Comparison with the native trachea reveals significant differences: the epithelial layer is less structured, and apical cells are rounder and display less ciliae. Goblet cells are also more numerous in the native trachea. The cytokeratin staining also shows differences regarding the distribution of the fluorescence sign: in native trachea, it is mostly present in the basal cells, concentrated in the perinuclear space, while in our engineered epithelium, it is more evenly distributed. These observations underline that the engineered epithelial construct must be judged a less mature tissue.

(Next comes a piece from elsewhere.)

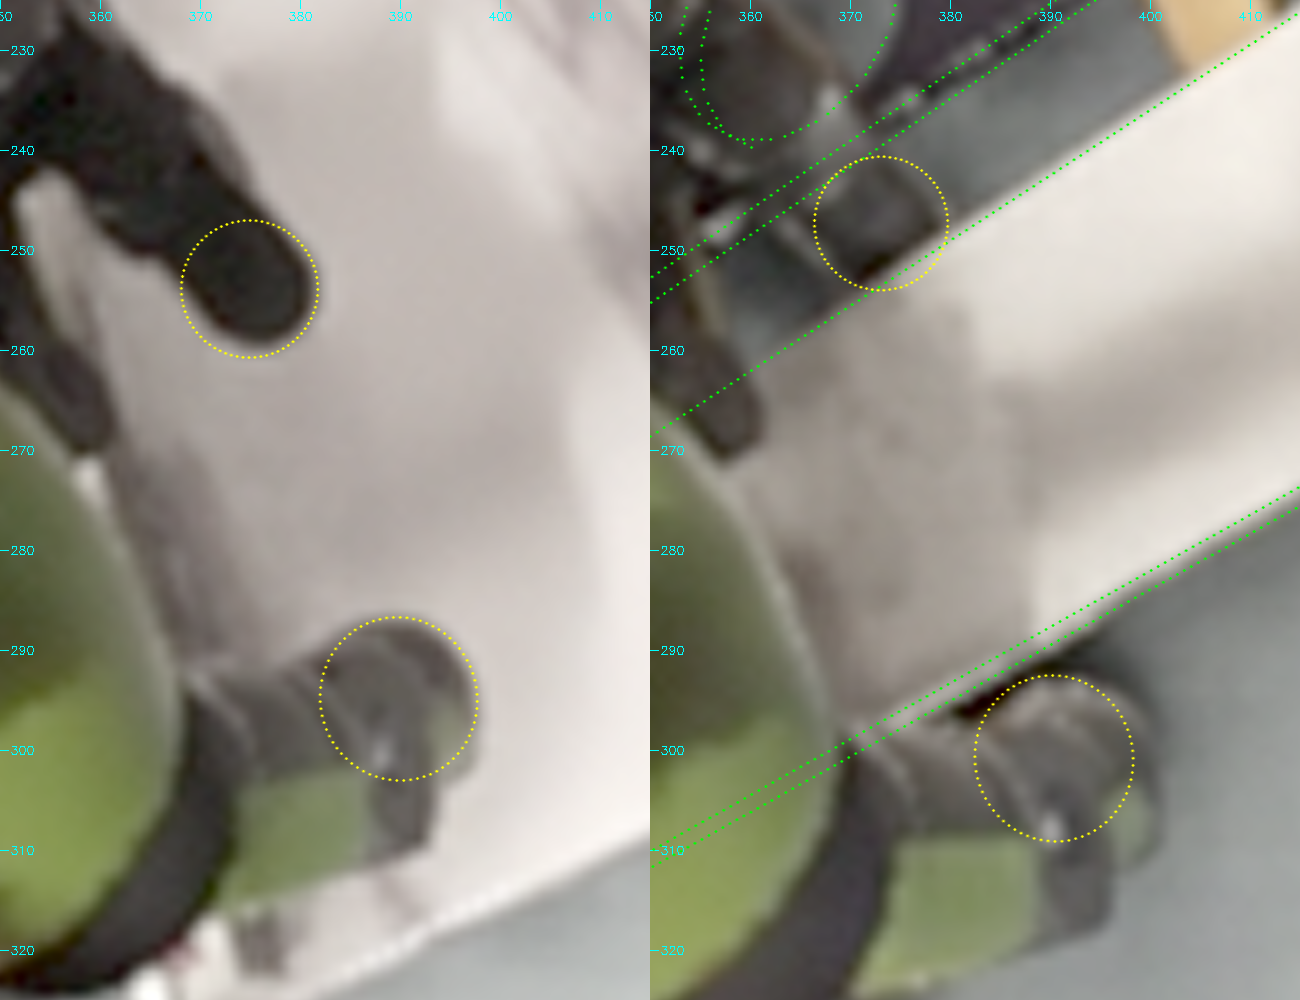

Finding ways to improve differentiation of respiratory epithelium in vitro will be important for the advance of respiratory tissue engineering. To this end, the study of biomechanical influences on ciliary epithelium in vitro as outlined above will play an important role as well as further advance the biochemical clues for differentiation in the form of optimized culture media.

Based on the comparison of the growth and differentiation of respiratory epithelial cells on fibrin gel and collagen-coated surfaces, similar proliferation rates could be demonstrated on either surface. Signs of physiologic epithelial function—TEER, appearance of ciliae, and first ciliary motion—develop at similar time points. Furthermore, respiratory epithelium cultured on fibrin gel takes a multilayered morphology with signs of adequate differentiation. As scaffold materials currently applied in respiratory tissue engineering are subject to important limitations, we conclude that fibrin gel is a scaffold material that might be applied to overcome these limitations, and thus it merits further investigation.